Throughout the coming months, people living with osteoporosis will require ongoing treatment, and it is critical patients remain fully compliant with their medication and treatment for managing osteoporosis and bone health.

As the Australian healthcare sector continues to deal with the current COVID-19 situation, the Federal Government is working with medical groups to expand telehealth availability and consultations with GPs and medical specialists via telephone /video conferencing for patients needing to see their GP or specialist. The AMA urges chronic disease patients to visit their GP or specialist for ongoing management.

Professor Peter Ebeling AO, Medical Director of Osteoporosis Australia says, “We need to ensure our patients are taking medication as advised and getting prescriptions filled on time. However, we also know patients may be reluctant to attend GPs in person for parenteral osteoporosis therapy due to fear of COVID-19, choosing telemedicine consultations instead”.

Professor Ebeling says, “It is very important that 6-monthly denosumab injections are not delayed by more than 4 weeks. If patients will not attend their GP for their denosumab injections, two alternatives exist: first, any nurse can safely administer the injection; second, for patients unable to receive an injection then the patient can be sent a prescription for an oral bisphosphonate, which can be taken until they feel comfortable about re-attending their GP to restart denosumab injections. When the COVID pandemic is over patients can be swapped back to denosumab with the first injection at time next oral tablet is due.”

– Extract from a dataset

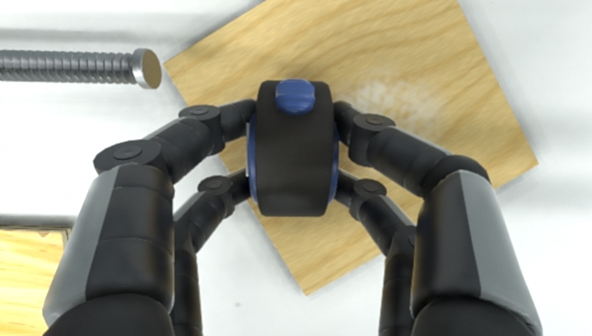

At this unprecedented time an alternate option may also be for patients to be advised by their GP/specialist how to self-inject. (note: to assist doctors wanting this option with suitable patients, information for GPs and their patients, including a how-to-inject video, has been made available at the company product website www.myprolong.com.au/covid19 using the password learn)

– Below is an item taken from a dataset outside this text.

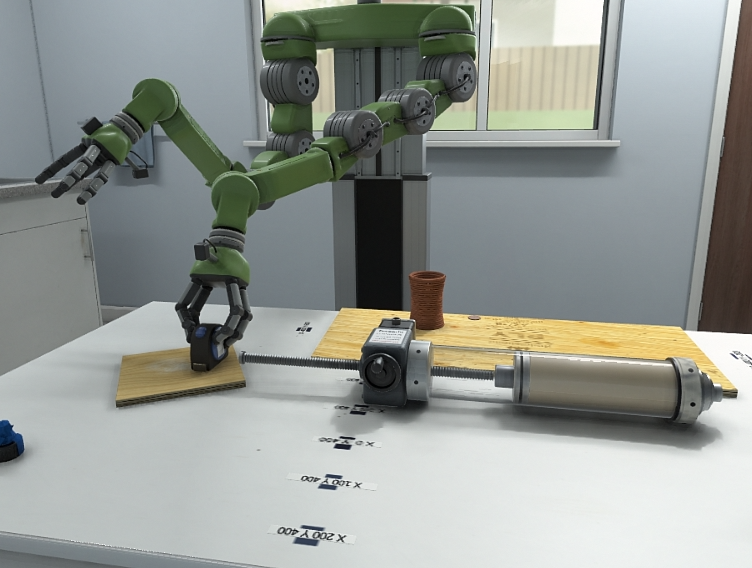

If patients are unable to have their injection and are changed to an oral bisphosphonate (for example alendronate weekly or risedronate weekly or risedronate monthly) the first dose should be taken around the time of the “missed” denosumab dose or as soon as practical after that. Additionally, as per current practice, the majority of patients on zoledronic acid infusions are conducted by specialists in hospitals. Patients enquiring about their infusion should consult directly with their prescribing doctor. Delays in infusions (by several months) is likely to be acceptable to some specialists but is dependent on the prescribing doctor.

Greg Lyubomirsky, CEO Osteoporosis Australia says the organisation remains committed to helping osteoporosis patients throughout the COVID-19 crisis with a clear message focussing on medication compliance. Greg says, “We know by keeping patients up to date with their medication we can manage their condition and reduce fractures, thereby avoiding pressure on our already stretched hospital system.”